Photographer and independent publisher Campbell Addy was born into a British-Ghanaian family in New Addington, a satellite town near Croydon. “Like a lot of my peers,” Campbell tells me, “I come from a interesting place of belonging: we’re neither here nor there when it comes to our connection to places. In the UK I am ‘black’ British or ‘African black’ British, yet in Ghana I am British, so it’s an interesting take on the world when you start tapping into the wealth of culture you’ve inherited by simply being born in a different country to your family.”
The gulf between those cultures is vast. “I grew up as a Jehovah’s Witness, and due to reasons surrounding my sexuality I left the religion,” Campbell explains. “So a lot of my work revolves around discovering the world outside the organisation.”
It wasn’t until his late teens that Campbell became interested in photography. “I’d say I’ve always been into image-making. At first, my love for image-making manifested itself through drawings, leading to paintings, but it wasn’t until my late teens that I started to take a serious interest in photography. During my first year at sixth form I’d often be reprimanded for my tardiness with detentions and during one of them I was asked to clear out the library to make room for the new photography department. That was when I discovered great photographers such as Nick Knight, Irving Penn and Richard Alvedon. I was instantly hooked.”

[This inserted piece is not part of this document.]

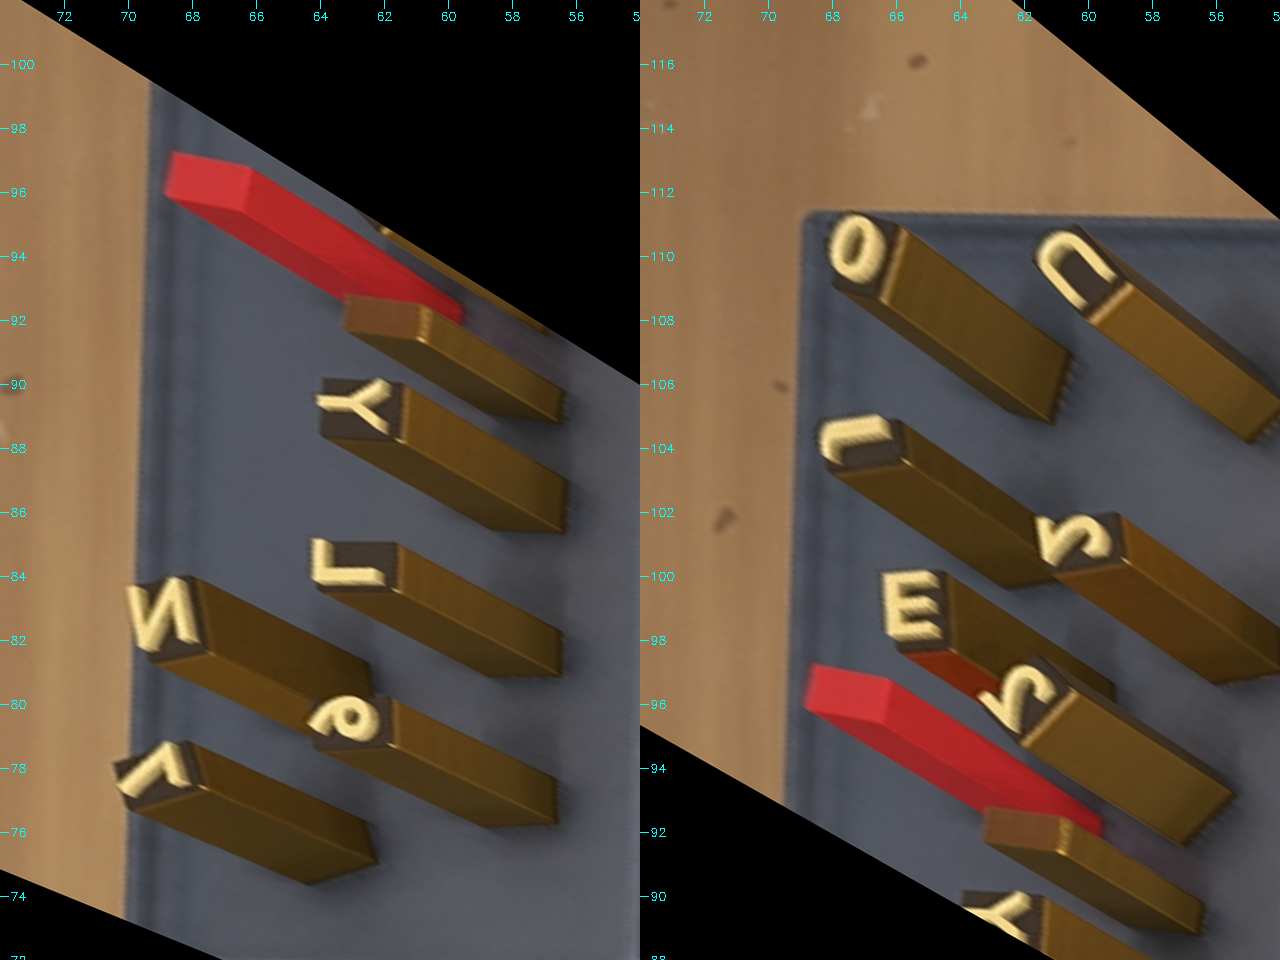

While finishing his BA in Fashion Promotion and Communication at Central St Martins in London, Campbell has created Nii, a project which he says offers “glimpses into my psyche”. Nii, which encompasses Nii Agency, a casting agency which addresses the lack of diversity in modelling by casting exclusively black boys, and Niijournal, a publication which uses writing and photography to look at sex, religion, racial and cultural identities in the — often unrepresentative — worlds of fashion and art. Among the magazine’s contributors are London documentary photographer Adama Jalloh, NY-based artist Devin M Morris and fellow Londoner and stylist Ibrahim Kamara.
The Nii slogan, “here to educate, not irritate”, could double as Campbell’s personal motto. “The slogan came about while talking to a friend of mine about issues surrounding black lives.” Campbell says. “At the time I was writing my dissertation on the representation of the British black male, so I was living in a world of quotes and historical moments. I can’t remember exactly what we were talking about but I went off on a tangent based on my new acquired knowledge, a bit like how a child who’s just learned to tie their shoes ties everything in sight… But it dawned on me when seeing how annoyed some people would become: I’m not here to irritate you, I’m excited with the new found knowledge I’ve gained and I want to share it with you. I believe the only way we can progress is if we are all on the same page. I wanted to educate not irritate.”
As the post-graduation dust settles, Campbell shows no signs of the “tardiness” that got him into trouble — and photography — in sixth form: “I plan to get my routine back, work more, shoot more and explore more mediums to express my ideas through along side photography.” As well producing images for clients including Vogue Korea, Vogue Italia, Selfridges, Dr Martens and Showstudio, Campbell continues to work on all aspects of Nii. The second issue of Niijournal is underway and due to be published next year, this time with a greater focus on black females.